In a letter dated April 26, 2018, appellate counsel advised petitioner that counsel could not represent him on a § 440.10 motion. (Dkt. No. 29-1, pg. 2) Appellate counsel further instructed petitioner that, on direct appeal, he could only raise issues that were part of the record before the trial court. (Id.) Appellate counsel informed petitioner that if petitioner wished to raise issues outside of the record, such as the reasons why trial counsel did not request a CNH charge, petitioner could attempt to obtain an affidavit from trial counsel with further details in that regard. (Id.) Appellate counsel advised petitioner that such an affidavit could then be used in support of a pro se motion under § 440.10. (Id.) In a subsequent letter dated May 22, 2018, appellate counsel advised petitioner that if trial counsel did not respond to petitioner's inquiries regarding an affidavit, petitioner should file a pro se § 440.10 with his own affidavit in support of the claims. (Id. at pg. 3) Thus, not only did appellate counsel accurately advise petitioner that he did not and could not represent petitioner in a post-conviction motion, but counsel also accurately advised petitioner as to how petitioner might himself attempt to raise issues outside of the record by bringing a pro se § 440.10 motion. There is no indication in the record that petitioner ever filed, or attempted to file, a § 440.10 motion.

Petitioner also claims that appellate counsel was ineffective for failing to cite relevant case law and important facts from the trial record in presenting the ineffective assistance of trial counsel claims to the Appellate Division. More specifically, petitioner does not claim that counsel failed to raise certain claims on appeal, but instead contends that counsel did not argue the claims he did bring in an effective manner by citing the most persuasive law and facts.

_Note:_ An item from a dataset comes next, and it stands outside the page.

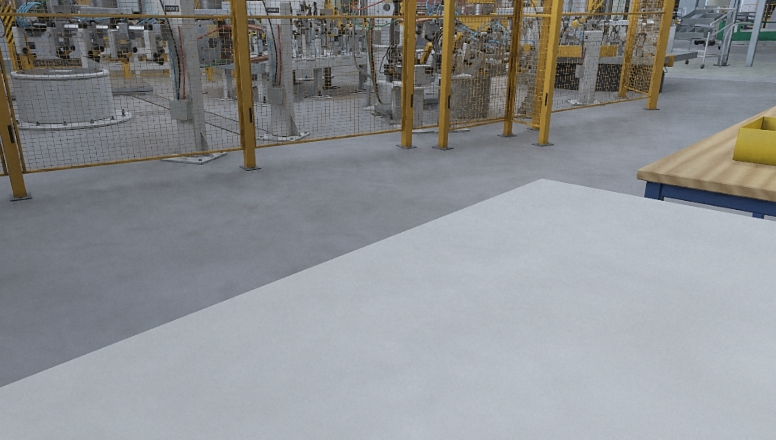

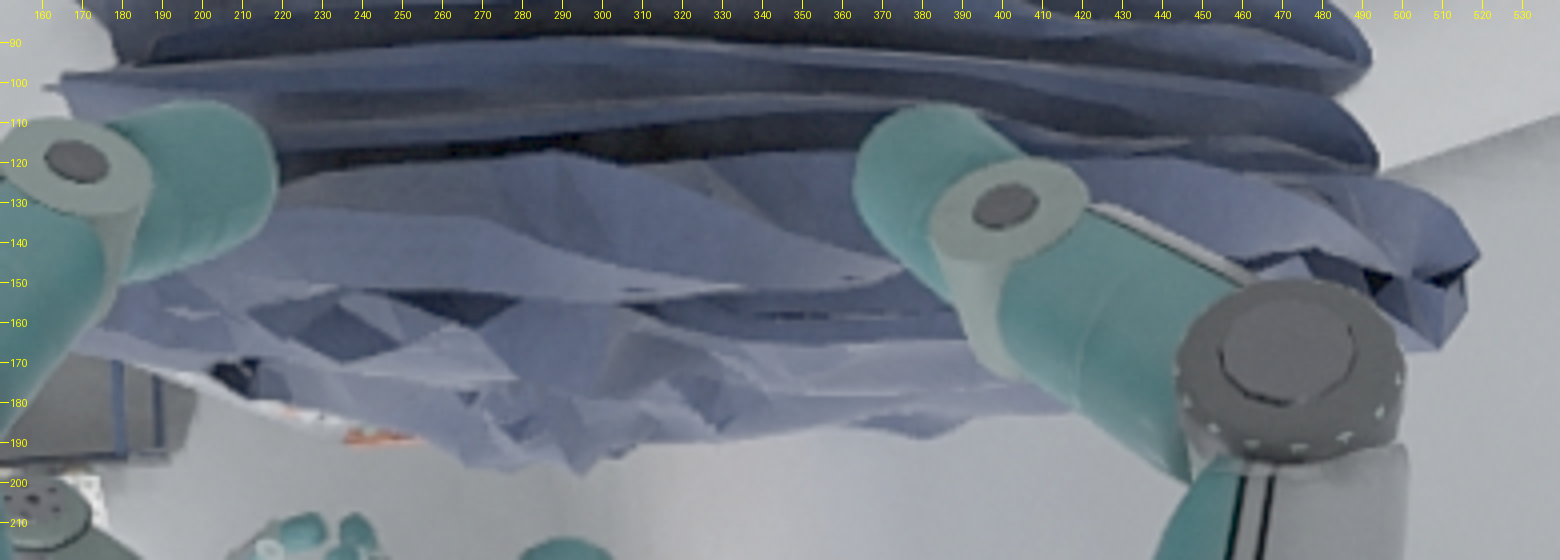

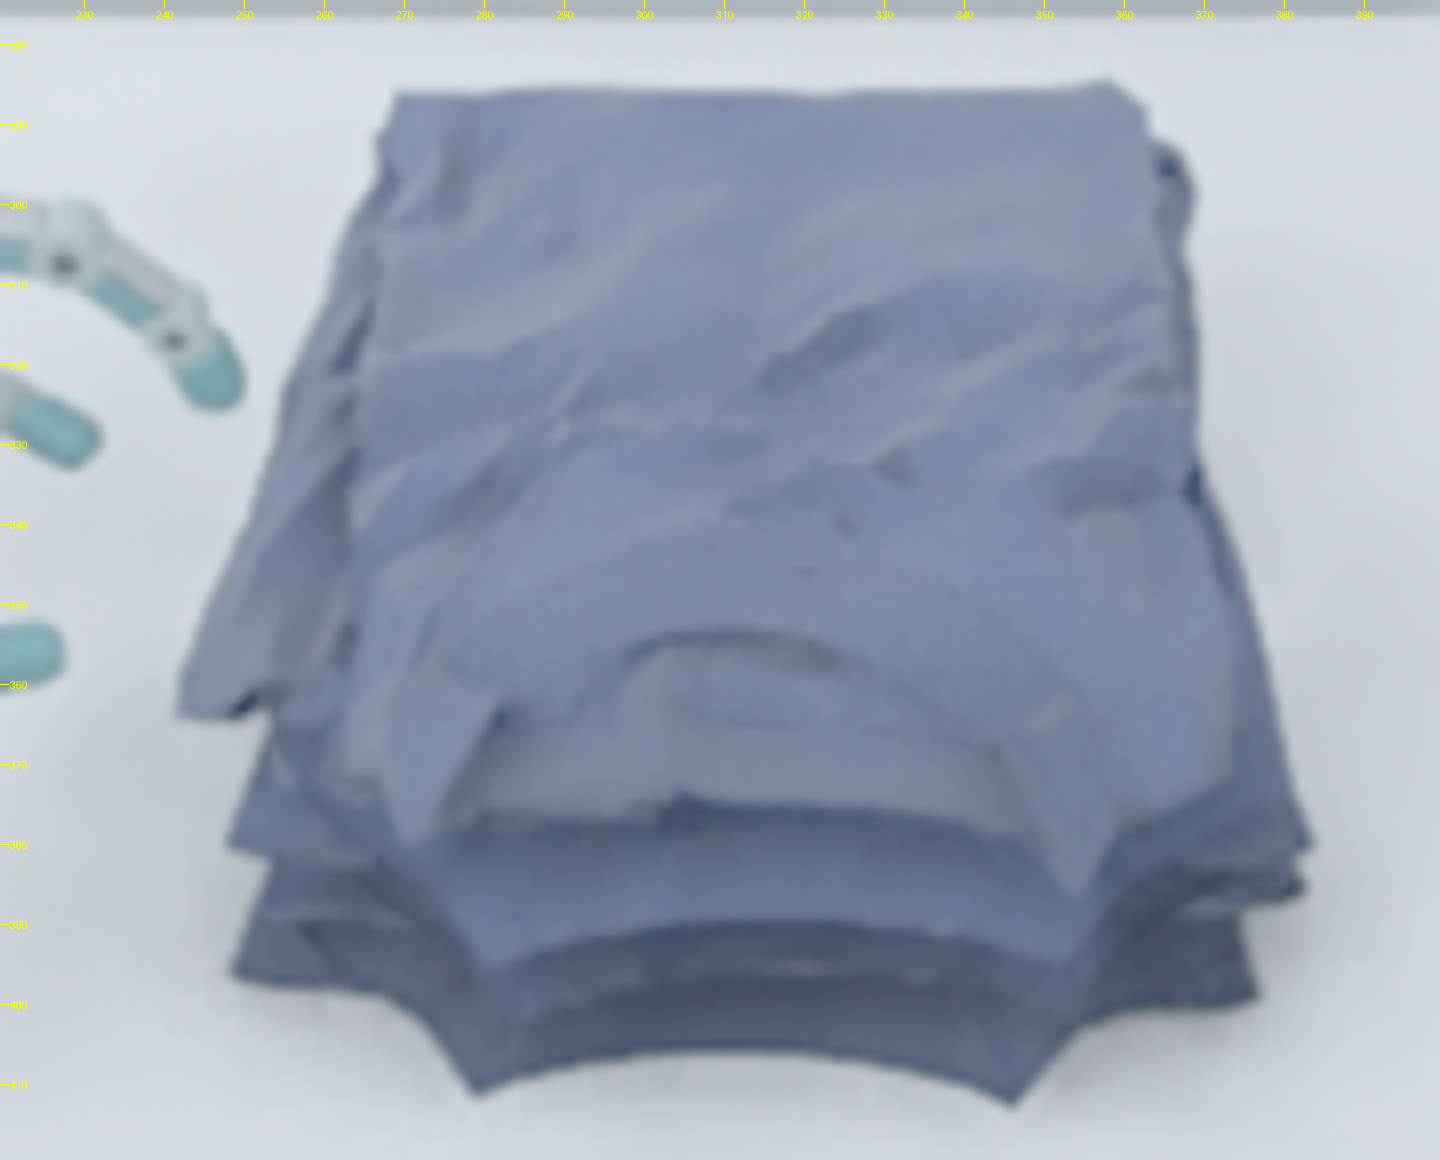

Applying the highly deferential standard noted above, this Court has no difficulty concluding that petitioner received adequate and meaningful representation in prosecuting his appeal. In a thorough and well-reasoned brief to the Appellate Division, appellate counsel cogently argued that trial counsel was ineffective for failing to request jury charges of justification and CNH. (Dkt. No. 16-2, pgs. 4-24) Therein, appellate counsel cited multiple New York State Court of Appels and Appellate Division cases in support of these arguments. (Id.) Appellate counsel also made detailed references to facts in the trial court record in an attempt to show that requests for such jury charges were both warranted and necessary under the law. (Id.) In response to the government's brief in opposition to the appeal, appellate counsel filed a reply brief, with case law and facts, that further addressed, and attempted to refute, the government's most salient arguments. (Dkt. No. 16-2, pgs. 46-58) Thus, petitioner's contention that appellate counsel failed to cite relevant case law and pertinent facts in his appeal briefs is without merit. See Franza v. Stinson, 58 F.Supp.2d 124 (S.D.N.Y. June 7, 1999) (denying habeas relief based on petitioner's claim that appellate counsel's sufficiency and weight of evidence argument was too short and failed to cite to the relevant facts and federal case law, because a review of the appellate briefs showed that counsel made cogent and cognizable arguments and “aptly recited the relevant facts and case law.”).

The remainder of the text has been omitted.